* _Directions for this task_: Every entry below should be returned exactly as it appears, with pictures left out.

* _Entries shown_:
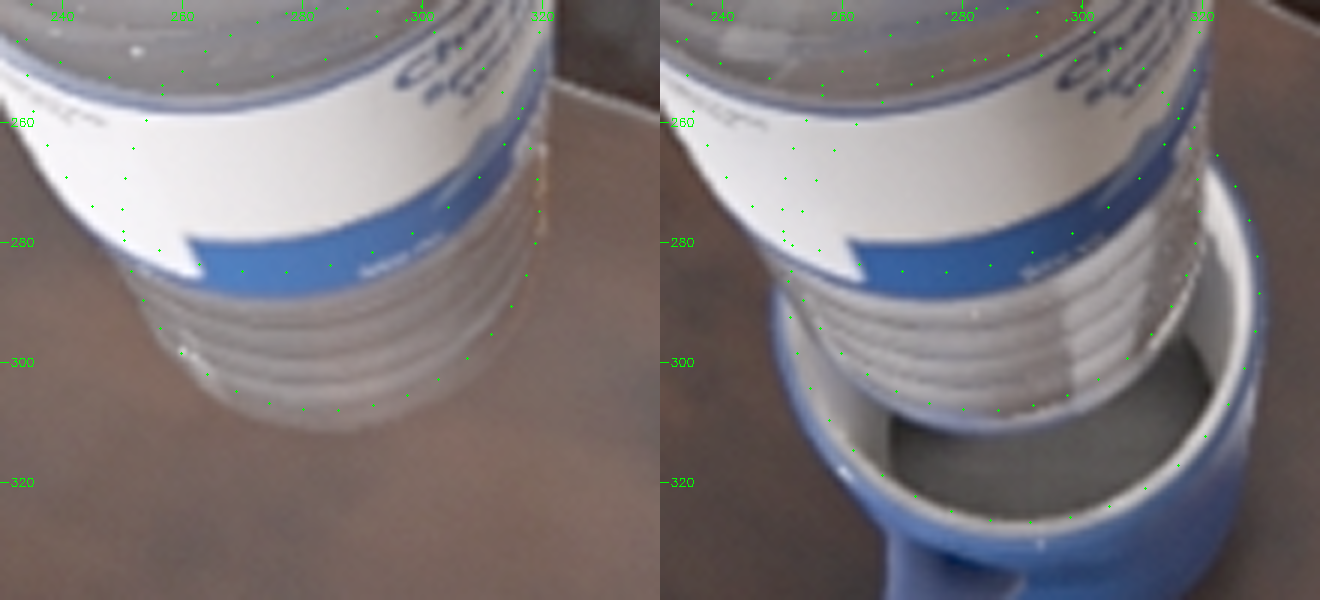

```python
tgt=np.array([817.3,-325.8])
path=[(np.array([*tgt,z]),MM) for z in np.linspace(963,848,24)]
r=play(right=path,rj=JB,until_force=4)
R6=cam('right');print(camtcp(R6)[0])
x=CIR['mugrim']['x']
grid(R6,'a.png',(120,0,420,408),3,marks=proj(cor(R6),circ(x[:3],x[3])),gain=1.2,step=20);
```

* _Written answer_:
```python
tgt=np.array([817.3,-325.8])
path=[(np.array([*tgt,z]),MM) for z in np.linspace(963,848,24)]
r=play(right=path,rj=JB,until_force=4)
R6=cam('right');print(camtcp(R6)[0])
x=CIR['mugrim']['x']
grid(R6,'a.png',(120,0,420,408),3,marks=proj(cor(R6),circ(x[:3],x[3])),gain=1.2,step=20);
```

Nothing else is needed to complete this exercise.